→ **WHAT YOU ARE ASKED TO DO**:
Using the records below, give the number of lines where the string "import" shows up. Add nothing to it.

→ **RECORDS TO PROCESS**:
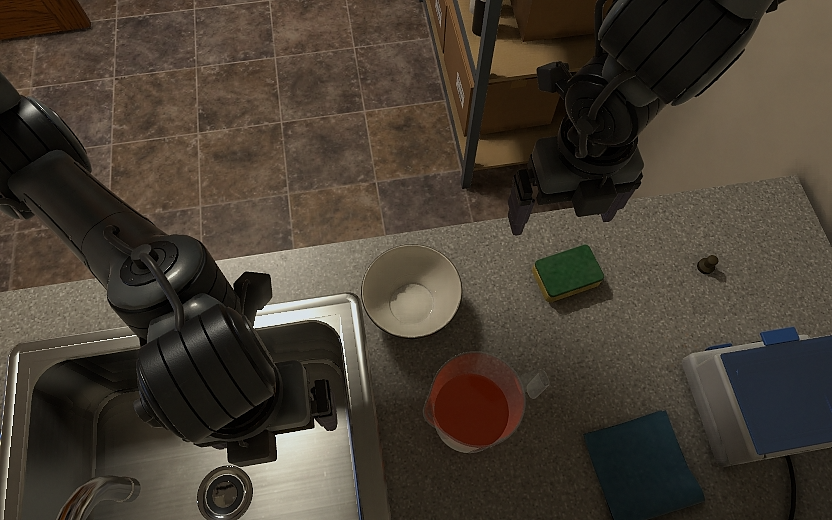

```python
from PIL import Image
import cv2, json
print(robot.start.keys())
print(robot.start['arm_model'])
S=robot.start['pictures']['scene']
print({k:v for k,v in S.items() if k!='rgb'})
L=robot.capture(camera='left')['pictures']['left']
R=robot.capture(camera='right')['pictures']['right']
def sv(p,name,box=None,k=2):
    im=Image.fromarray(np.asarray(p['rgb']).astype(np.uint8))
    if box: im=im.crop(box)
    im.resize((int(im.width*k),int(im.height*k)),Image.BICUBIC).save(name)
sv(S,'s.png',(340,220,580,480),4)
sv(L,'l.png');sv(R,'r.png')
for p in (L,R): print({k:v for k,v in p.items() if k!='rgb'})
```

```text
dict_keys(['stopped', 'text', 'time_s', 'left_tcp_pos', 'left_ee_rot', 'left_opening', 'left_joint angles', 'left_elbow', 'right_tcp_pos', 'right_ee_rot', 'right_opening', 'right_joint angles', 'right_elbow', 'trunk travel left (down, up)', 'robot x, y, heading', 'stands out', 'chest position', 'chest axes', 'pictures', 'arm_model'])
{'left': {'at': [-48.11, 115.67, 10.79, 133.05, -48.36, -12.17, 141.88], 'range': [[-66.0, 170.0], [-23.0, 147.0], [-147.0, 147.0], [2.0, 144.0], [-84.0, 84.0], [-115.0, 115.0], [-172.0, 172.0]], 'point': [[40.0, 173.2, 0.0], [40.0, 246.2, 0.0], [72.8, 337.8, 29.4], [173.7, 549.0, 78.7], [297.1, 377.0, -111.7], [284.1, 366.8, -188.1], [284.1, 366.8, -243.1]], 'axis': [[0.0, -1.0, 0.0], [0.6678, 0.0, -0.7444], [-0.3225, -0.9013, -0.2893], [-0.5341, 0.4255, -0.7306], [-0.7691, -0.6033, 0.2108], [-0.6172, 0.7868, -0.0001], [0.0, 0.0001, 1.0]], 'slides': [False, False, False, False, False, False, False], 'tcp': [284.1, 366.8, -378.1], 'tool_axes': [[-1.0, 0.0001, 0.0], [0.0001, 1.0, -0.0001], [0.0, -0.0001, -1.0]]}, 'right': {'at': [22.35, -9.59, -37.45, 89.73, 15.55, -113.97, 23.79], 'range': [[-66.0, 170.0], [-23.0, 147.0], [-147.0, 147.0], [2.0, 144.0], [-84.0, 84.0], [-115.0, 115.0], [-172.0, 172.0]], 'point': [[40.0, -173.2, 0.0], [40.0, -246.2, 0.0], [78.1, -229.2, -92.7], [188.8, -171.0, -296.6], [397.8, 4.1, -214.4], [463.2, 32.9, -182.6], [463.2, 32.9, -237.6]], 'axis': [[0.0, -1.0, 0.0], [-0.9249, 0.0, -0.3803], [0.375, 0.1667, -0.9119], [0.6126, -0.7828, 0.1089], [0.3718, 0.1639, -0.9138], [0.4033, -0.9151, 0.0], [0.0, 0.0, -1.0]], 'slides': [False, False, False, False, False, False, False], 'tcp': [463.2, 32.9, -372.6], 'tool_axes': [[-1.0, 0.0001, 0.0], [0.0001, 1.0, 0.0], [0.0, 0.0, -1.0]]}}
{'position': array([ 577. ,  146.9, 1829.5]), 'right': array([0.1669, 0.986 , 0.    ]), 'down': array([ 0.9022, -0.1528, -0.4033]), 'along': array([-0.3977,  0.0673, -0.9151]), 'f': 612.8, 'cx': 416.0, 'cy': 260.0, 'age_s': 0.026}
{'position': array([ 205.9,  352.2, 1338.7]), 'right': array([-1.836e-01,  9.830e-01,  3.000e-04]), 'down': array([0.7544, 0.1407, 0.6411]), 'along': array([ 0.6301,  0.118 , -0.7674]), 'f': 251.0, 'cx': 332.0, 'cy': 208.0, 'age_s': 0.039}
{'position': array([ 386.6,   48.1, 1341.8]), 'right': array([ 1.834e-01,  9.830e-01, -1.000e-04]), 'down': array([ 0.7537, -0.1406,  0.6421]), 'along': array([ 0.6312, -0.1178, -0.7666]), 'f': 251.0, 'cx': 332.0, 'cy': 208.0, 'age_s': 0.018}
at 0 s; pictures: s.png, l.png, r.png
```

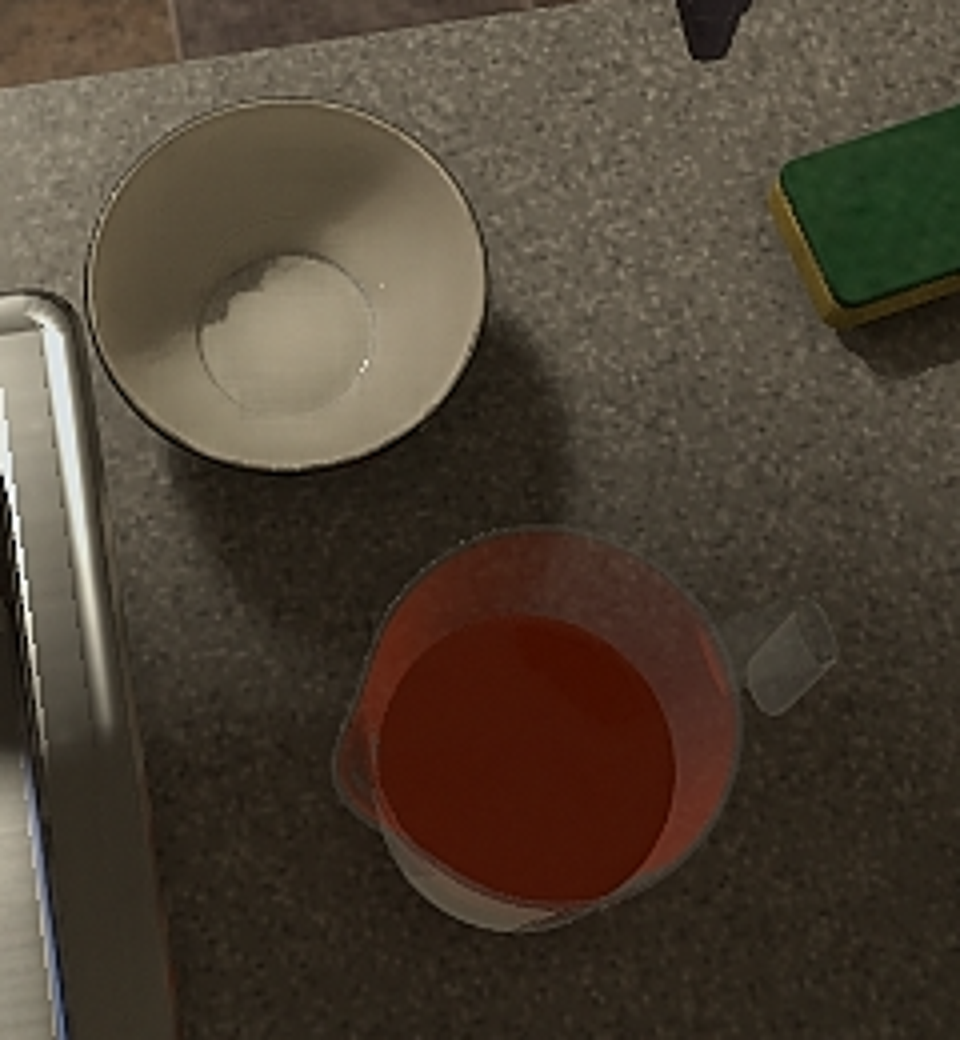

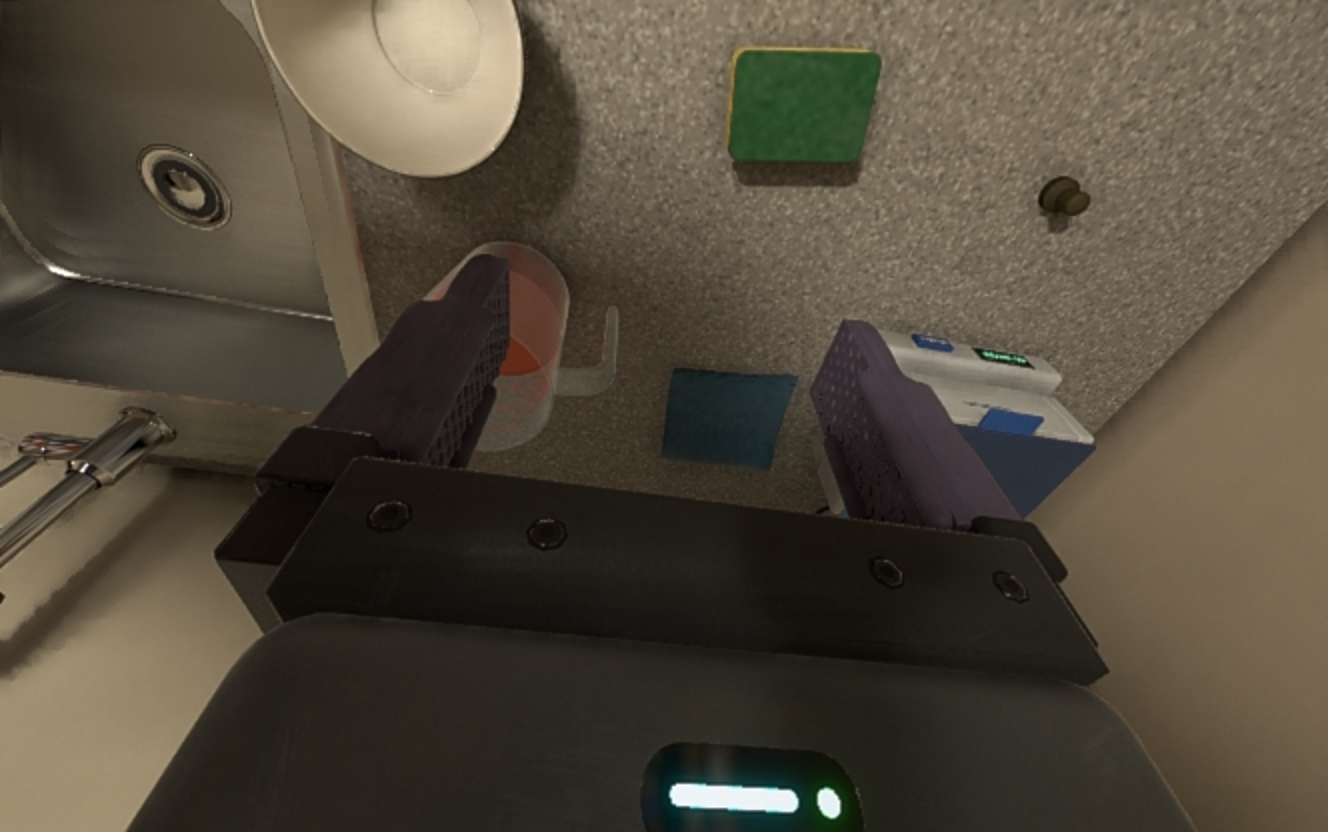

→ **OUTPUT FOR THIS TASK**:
2